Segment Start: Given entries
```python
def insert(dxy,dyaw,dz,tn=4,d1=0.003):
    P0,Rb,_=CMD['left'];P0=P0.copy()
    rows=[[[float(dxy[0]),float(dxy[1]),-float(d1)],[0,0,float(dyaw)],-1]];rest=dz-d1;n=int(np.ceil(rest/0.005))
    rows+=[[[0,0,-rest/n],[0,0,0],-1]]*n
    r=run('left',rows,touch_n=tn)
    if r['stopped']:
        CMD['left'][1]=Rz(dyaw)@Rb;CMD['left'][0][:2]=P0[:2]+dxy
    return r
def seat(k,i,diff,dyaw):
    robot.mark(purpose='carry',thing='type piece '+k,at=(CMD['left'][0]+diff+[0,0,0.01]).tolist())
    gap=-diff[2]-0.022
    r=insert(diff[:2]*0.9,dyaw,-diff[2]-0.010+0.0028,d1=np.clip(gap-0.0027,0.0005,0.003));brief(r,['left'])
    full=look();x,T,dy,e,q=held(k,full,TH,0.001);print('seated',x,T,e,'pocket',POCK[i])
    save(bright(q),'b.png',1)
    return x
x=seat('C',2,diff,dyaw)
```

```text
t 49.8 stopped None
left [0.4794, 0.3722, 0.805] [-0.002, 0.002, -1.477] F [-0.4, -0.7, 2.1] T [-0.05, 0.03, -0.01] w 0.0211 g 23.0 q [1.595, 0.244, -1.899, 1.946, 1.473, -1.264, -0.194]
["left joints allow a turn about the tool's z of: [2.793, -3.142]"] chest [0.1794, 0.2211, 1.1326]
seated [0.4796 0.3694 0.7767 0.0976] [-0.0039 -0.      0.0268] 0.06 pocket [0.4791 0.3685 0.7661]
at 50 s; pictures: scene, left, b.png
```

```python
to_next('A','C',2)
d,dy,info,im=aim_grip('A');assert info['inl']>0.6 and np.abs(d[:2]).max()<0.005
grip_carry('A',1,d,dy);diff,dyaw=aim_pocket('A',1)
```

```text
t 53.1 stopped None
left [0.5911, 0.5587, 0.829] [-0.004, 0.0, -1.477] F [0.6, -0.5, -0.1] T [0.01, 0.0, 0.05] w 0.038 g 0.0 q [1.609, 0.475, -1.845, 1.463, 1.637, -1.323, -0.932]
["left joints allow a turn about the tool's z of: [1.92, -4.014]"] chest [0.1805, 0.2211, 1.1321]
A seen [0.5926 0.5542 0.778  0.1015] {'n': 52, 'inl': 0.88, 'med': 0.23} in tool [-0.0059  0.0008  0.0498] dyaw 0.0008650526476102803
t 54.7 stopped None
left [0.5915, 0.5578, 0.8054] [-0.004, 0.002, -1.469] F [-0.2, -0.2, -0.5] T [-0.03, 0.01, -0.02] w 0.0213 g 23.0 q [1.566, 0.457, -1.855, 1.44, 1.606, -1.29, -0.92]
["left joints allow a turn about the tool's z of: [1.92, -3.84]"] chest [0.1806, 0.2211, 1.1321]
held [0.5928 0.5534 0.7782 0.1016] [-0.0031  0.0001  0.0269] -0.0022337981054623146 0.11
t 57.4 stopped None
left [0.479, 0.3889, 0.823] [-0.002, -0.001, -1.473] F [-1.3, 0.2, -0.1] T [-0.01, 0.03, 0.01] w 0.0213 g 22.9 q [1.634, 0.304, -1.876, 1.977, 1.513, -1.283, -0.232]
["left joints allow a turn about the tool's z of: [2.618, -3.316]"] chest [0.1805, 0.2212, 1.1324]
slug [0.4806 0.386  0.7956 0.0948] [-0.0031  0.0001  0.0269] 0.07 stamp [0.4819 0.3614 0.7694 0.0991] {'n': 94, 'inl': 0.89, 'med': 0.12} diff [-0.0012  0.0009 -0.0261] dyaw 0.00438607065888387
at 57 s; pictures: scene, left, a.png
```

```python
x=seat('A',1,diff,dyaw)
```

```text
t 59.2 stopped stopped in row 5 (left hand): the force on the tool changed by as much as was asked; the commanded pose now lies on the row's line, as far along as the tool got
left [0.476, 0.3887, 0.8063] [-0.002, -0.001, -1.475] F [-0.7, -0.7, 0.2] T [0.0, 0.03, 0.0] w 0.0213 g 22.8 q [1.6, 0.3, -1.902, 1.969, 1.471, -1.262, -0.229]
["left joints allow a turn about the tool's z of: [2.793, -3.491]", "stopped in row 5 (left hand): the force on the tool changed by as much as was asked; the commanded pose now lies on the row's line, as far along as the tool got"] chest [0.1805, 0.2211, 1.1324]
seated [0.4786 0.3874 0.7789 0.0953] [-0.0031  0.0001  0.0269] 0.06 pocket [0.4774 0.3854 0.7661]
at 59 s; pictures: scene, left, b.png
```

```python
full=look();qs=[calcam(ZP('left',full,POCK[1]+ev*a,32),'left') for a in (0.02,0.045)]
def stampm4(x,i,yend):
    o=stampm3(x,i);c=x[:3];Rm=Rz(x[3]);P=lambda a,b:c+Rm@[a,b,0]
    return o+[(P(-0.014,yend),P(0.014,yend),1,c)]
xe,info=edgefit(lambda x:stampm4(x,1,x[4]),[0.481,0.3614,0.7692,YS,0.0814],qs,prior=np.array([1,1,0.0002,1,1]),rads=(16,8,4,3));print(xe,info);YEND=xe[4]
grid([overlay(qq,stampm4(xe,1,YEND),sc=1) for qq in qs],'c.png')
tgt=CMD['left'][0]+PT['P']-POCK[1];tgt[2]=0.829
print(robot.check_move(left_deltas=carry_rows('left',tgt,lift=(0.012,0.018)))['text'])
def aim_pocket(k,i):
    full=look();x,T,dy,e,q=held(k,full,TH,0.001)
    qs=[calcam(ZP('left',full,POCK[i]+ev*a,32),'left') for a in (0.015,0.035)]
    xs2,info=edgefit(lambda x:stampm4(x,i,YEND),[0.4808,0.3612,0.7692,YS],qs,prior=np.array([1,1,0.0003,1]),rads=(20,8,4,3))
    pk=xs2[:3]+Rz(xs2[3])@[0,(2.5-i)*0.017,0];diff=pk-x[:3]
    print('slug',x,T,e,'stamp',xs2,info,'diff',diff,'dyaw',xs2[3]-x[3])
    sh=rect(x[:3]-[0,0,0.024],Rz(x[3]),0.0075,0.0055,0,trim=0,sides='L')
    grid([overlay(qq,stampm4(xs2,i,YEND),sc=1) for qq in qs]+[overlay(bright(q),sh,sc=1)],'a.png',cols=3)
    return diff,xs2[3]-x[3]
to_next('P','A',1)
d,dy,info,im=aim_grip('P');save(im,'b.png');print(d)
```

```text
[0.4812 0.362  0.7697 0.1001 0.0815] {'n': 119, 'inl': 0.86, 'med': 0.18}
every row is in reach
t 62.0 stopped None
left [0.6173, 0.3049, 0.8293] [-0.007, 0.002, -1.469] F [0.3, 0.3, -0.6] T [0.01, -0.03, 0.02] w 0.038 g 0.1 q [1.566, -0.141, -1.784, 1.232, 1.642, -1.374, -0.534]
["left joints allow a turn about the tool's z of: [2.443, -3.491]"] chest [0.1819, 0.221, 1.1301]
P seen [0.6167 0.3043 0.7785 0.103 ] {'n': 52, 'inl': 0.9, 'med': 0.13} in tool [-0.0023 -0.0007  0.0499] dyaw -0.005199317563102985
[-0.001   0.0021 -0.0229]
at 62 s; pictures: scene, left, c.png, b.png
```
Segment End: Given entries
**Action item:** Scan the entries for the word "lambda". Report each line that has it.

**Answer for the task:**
    o=stampm3(x,i);c=x[:3];Rm=Rz(x[3]);P=lambda a,b:c+Rm@[a,b,0]
xe,info=edgefit(lambda x:stampm4(x,1,x[4]),[0.481,0.3614,0.7692,YS,0.0814],qs,prior=np.array([1,1,0.0002,1,1]),rads=(16,8,4,3));print(xe,info);YEND=xe[4]
    xs2,info=edgefit(lambda x:stampm4(x,i,YEND),[0.4808,0.3612,0.7692,YS],qs,prior=np.array([1,1,0.0003,1]),rads=(20,8,4,3))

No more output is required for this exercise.